Here are some personalised definitions of ‘hoarding’ which have been penned by members of the Merseyside Hoarders Helping Hoarders Psychosocial Intervention and Peer Support Group:

“It’s a love hate relationship: hoarding provides comfort as it’s familiar – like a security blanket; yet the chaos creates stress in all areas of my life, thus it’s something I hate. Hoarding is the visible manifestation of experiences, memories (both good and bad) hopes, dreams and delayed decision-making being unable to decide what to keep (and why) coupled with the inability to consider the consequences of ‘saving’ acquiring and not putting an item away in its designated place. Hoarding is an old friend that is a bad influence! And the quest to try and remove them from my life is a continuous effort”. 

“My hoarding definition – the inability to make decisions in order to be able to dispose of acquired items, linked to the perception that I will make wrong decisions that will have a detrimental effect on my emotional and cognitive wellbeing”. 

“I can’t throw anything away. I’m too attached. I’m sentimental. I don’t like to admit it, but I am. I can’t bring myself to let go of things. Even if someone has written a note, I can’t throw it away. It’s easier to ignore it. Hoarding is not OCD. Hoarding is not clutter. Hoarding is the persistent difficulty in being able to throw things away. I can’t. I stand in front of a mountain of memories, and I hold on to what happened…”.

People who exhibit hoarding behaviours are tired of being ‘othered’ and often self-stigmatise (experience debilitating shame, embarrassment and/or self-loathing) because of the unhelpful initial responses of other people.

The Merseyside Hoarders Helping Hoarders group has developed a successful model of providing effective support for people who exhibit hoarding behaviours. We take the concept of ‘peer support’ way beyond the boundaries of tea, sympathy and symptom-swapping!

This what some of our members have had to say about their experience of the group since its redevelopment in October 2021.

“Attending the group gives me the opportunity to “speak my truth” about how this taboo, traumatic and painful condition has affected my whole life.  I also speak regularly by phone to another member and we support and encourage each other.  Sometimes I have thought that by attending this support group I am “in danger of coming alive again”!  A rather daunting prospect.” 

“After each meeting I attend, I go home fired up with increased enthusiasm and nearly always get stuck in, doing some active de-cluttering.  That gives me such a feeling of satisfaction because what I most want to do in my life now is “walk the walk and not just talk the talk”. 

“This is such a very positive group that I believe it could become a brilliant example for other areas in the U.K. in how to run a support group in a similar way.” 

“Another outcome that I didn’t mention is the fact that the laughter is one of the things about the group that energises me to enable me to do de-cluttering when I get home. For me the group has given me a reason to get out and meet some lovely people. It’s also helped to drag me out of ostrich mode and admit to and tackle my own issues.”

And here are some initial impressions from social housing colleagues who have participated in a session as guests of the group:

“I feel it’s an absolute lifeline for people suffering with hoarding issues and I think every employee in our entire organisation should go to gain a better understanding of it.

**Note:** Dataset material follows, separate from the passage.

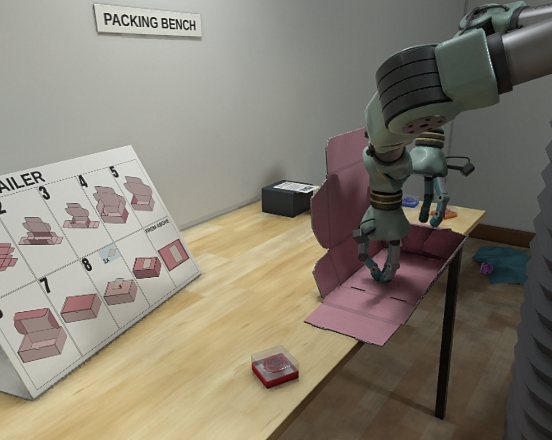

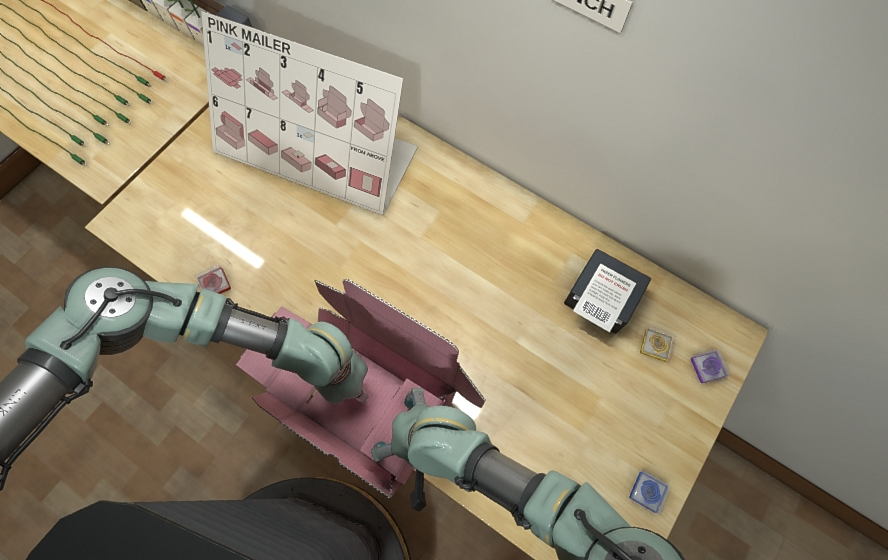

The people who were the regulars were extremely brave and open about their experiences, and the whole meeting felt relaxed, well run and organised. I’m looking forward to being able to attend again.”

“No negatives from me.  I had no expectations, but the session far exceeded any expectations I could have had.  I can see why your members come back week after week as the support is amazing and very generous, both from you as well as from each other.”

“I thought the session was fantastic!! Really informative, well-constructed and focused and I loved that everyone gave such a positive update on working together.  I also like the way group members are challenged about behaviour and the idea of the group improvement being driven by the ‘Challenge – Change – Learn – Sustain’ cycles that you have developed.”

The thing about hoarding…

The most important thing about hoarding…

Is that it’s about more than just hoarding.